SystemD SysV Compact
This is a side note of my reboot failure today.
The Package Layout
$ pacman -Ql systemd-sysvcompat
---
systemd-sysvcompat /usr/
systemd-sysvcompat /usr/bin/
systemd-sysvcompat /usr/bin/halt
systemd-sysvcompat /usr/bin/init
systemd-sysvcompat /usr/bin/poweroff
systemd-sysvcompat /usr/bin/reboot
systemd-sysvcompat /usr/bin/runlevel
systemd-sysvcompat /usr/bin/shutdown
systemd-sysvcompat /usr/bin/telinit
systemd-sysvcompat /usr/share/
systemd-sysvcompat /usr/share/man/
systemd-sysvcompat /usr/share/man/man8/
systemd-sysvcompat /usr/share/man/man8/halt.8.gz
systemd-sysvcompat /usr/share/man/man8/poweroff.8.gz
systemd-sysvcompat /usr/share/man/man8/reboot.8.gz
systemd-sysvcompat /usr/share/man/man8/runlevel.8.gz
systemd-sysvcompat /usr/share/man/man8/shutdown.8.gz
systemd-sysvcompat /usr/share/man/man8/telinit.8.gz
The Concept
Those under /usr/bin are symlink to ../lib/systemd/systemd, and are to comply with SysV initial system (and for compatibility to bootloader like GRUB).
The Discovery
Upon upgrade today, I found this package, and pacman -Sii
shows that it wasn’t any hard dependency of other packages. So, I uninstalled it.

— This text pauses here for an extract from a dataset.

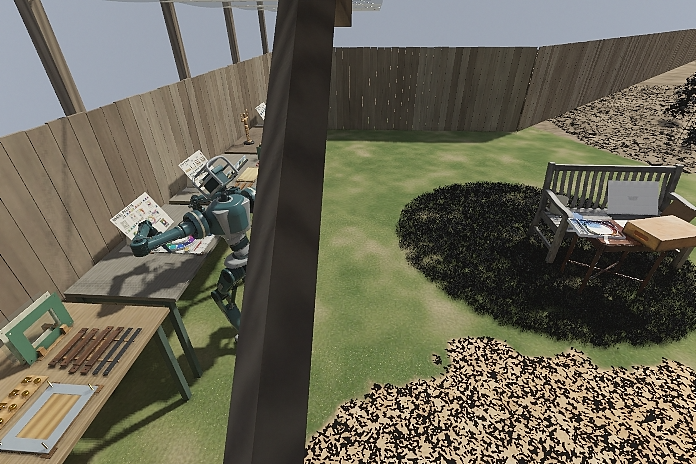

Then, after reboot…dah!!! I was dropped to busybox rescue shell…
The Rescue Steps
- Append
init=/sbin/bash
to GRUB and drop myself back to bash, and pacman -U from cache. - Checked that /sbin/init is symlink to ../lib/systemd/systemd the real binary.
- Since the package is reinstalled, the system boots fine.
- Install the cache with
--force
again due to the prior reinstall wasn’t finished with normal pacman process. - Uninstall again the package.
- Edit /etc/default/grub and append init=/lib/systemd/systemd to LINUX_CMDLINE
- Generate new grub config
- Reboot to check life is fine again.
Notes
After uninstall this package, one cannot use poweroff
or reboot
to control the power anymore.
We may need systemctl poweroff
, systemctl reboot
instead.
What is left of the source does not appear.